The International Monetary Fund confirms Romania’s progress
Romanias second stand-by agreement with the International Monetary Fund has come to a successful end.
Leyla Cheamil, 27.06.2013, 15:13
A number of times in the past, Romania has resorted to loans from the International Monetary Fund when it needed to. The latest such stand-by agreement was signed in the spring of 2011 as an extension of a previous deal signed 2009, and was due to end in March this year. However, the International Monetary Fund board approved a request by the authorities in Bucharest to extend the agreement by three months, until the end of June, to allow the government to reduce arrears and take measures to improve the management of state-owned companies.
On Wednesday, the Fund took note of the two final assessment reports on its agreement with Romania and decided to make available a last instalment of 520 million euros. The 5 billion euro stand-by agreement is of a precautionary type and Bucharest did not have to access any of these funds. But while Romania has successfully completed its second stand-by agreement with the International Monetary Fund, its growth rate is still feeble and the economy still faces risks, said the Fund’s deputy director Nemat Shafik. Ms Shafik warned that structural reforms are critical for Romania to achieve its growth potential and create new jobs, while financial discipline is essential to macroeconomic stability. At the same time, the International Monetary Fund recalls that the significant fiscal adjustment operated after 2009 has allowed Romania to exit the EU excessive deficit procedure in June. The Fund has noted that all important targets have been met, said the minister delegate for budget, Liviu Voinea, who added that this is a good signal for Romania on international markets. One of the targets included in the stand-by agreement was the reduction of state budget arrears and the privatisation of the freight division of the Romanian Railway Company, a state company with big losses and debts.
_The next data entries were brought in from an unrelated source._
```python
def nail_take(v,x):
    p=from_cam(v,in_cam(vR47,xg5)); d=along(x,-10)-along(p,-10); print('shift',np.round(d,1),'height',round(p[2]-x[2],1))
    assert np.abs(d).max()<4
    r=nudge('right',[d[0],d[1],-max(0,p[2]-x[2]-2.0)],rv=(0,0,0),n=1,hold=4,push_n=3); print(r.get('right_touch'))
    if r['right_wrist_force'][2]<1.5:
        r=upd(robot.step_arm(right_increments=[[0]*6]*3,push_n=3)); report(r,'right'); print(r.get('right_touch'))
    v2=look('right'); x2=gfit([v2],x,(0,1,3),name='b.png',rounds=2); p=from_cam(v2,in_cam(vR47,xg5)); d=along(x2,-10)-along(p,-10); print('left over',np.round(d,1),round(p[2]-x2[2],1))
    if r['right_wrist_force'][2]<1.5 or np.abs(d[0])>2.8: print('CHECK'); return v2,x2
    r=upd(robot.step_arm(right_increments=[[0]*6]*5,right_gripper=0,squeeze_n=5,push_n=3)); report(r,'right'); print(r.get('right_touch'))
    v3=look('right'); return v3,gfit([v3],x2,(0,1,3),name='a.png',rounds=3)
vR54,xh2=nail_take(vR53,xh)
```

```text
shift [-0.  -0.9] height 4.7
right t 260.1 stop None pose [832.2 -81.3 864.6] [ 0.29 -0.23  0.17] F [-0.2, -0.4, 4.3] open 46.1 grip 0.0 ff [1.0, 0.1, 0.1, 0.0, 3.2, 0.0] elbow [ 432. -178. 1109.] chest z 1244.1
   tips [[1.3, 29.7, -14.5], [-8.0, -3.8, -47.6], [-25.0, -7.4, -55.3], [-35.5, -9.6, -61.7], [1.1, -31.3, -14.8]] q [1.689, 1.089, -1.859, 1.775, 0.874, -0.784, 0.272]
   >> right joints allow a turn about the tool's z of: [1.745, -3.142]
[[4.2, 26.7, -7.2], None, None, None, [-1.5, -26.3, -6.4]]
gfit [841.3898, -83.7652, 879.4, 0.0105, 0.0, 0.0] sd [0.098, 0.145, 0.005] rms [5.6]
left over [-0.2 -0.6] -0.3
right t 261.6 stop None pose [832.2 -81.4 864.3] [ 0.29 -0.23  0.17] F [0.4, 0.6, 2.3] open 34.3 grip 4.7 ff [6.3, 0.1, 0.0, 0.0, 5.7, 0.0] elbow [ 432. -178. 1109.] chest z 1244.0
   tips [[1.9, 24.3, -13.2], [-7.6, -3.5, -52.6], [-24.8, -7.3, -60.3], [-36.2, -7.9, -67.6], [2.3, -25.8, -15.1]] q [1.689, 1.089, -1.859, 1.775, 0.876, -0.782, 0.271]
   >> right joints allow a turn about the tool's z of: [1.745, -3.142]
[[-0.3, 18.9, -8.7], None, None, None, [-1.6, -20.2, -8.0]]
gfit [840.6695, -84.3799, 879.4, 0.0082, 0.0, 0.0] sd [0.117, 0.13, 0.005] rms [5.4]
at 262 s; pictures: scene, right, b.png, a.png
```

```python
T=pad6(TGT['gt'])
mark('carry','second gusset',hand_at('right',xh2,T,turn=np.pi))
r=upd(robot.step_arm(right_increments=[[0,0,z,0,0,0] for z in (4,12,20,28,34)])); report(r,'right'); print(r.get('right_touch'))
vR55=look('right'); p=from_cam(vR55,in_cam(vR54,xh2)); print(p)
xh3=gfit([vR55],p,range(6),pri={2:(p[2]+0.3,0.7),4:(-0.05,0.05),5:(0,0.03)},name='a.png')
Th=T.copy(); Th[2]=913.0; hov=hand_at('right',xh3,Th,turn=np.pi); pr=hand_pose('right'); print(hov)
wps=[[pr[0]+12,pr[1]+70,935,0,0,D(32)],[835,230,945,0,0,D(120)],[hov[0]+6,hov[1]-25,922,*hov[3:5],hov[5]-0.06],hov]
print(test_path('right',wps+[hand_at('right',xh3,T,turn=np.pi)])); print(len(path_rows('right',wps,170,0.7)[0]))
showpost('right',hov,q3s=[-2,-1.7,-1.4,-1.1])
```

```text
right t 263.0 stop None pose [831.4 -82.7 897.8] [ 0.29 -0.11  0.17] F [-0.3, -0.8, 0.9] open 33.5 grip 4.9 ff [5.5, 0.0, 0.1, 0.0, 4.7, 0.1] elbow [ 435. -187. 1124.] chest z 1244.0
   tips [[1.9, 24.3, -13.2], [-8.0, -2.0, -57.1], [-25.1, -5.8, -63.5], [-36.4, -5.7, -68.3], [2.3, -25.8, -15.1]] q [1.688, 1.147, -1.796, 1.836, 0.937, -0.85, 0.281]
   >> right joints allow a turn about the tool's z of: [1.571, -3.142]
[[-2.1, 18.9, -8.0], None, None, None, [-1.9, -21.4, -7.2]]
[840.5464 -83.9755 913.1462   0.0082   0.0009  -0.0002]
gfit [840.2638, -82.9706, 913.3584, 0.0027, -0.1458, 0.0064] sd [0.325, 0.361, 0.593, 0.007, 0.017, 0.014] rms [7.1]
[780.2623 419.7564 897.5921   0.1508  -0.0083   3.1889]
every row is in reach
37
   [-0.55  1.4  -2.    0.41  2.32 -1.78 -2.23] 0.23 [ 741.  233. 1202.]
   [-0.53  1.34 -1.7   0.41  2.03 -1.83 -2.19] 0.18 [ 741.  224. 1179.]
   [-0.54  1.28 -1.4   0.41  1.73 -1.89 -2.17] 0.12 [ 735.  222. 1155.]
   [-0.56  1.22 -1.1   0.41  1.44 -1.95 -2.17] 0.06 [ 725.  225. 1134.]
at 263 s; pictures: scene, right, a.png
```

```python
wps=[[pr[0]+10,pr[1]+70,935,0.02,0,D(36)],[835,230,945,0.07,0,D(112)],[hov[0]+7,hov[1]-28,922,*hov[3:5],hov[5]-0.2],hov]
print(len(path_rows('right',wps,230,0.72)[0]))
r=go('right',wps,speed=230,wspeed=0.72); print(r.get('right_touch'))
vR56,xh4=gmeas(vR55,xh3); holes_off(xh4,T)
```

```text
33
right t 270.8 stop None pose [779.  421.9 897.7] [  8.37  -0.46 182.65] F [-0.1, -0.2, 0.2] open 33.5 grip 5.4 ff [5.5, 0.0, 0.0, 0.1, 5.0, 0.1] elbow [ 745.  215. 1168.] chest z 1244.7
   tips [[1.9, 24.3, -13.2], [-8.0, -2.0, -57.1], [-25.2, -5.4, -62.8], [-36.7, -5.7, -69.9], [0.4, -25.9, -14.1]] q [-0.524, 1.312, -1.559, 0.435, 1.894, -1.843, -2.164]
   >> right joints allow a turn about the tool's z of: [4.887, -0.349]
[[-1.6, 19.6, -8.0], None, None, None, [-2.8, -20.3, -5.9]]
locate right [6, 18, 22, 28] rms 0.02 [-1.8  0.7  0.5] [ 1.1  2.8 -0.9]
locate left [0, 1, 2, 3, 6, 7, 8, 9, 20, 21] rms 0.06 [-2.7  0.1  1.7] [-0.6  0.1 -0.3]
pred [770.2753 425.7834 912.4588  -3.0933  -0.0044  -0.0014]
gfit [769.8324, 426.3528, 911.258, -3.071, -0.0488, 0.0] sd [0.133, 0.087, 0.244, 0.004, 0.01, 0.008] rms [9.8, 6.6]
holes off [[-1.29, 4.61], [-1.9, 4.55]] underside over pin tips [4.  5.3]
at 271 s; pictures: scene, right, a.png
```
With the latest agreement with the Fund now over, the authorities in Bucharest are now considering signing a new deal. Romania’s former International Monetary Fund representative and currently the vice-president of the European Investment Bank, Mihai Tanasescu, believes a new deal with the Fund is in the country’s best interest:
“I’m convinced that a new partnership with the International Monetary Fund is an anchor of stability for Romania’s economy and something that can bring about an acceleration of structural reforms.”
The finance minister Daniel Chitoiu says the Romanian authorities will contact the representatives of the Fund in July to set the date of their next visit to Romania for the signing of a new agreement.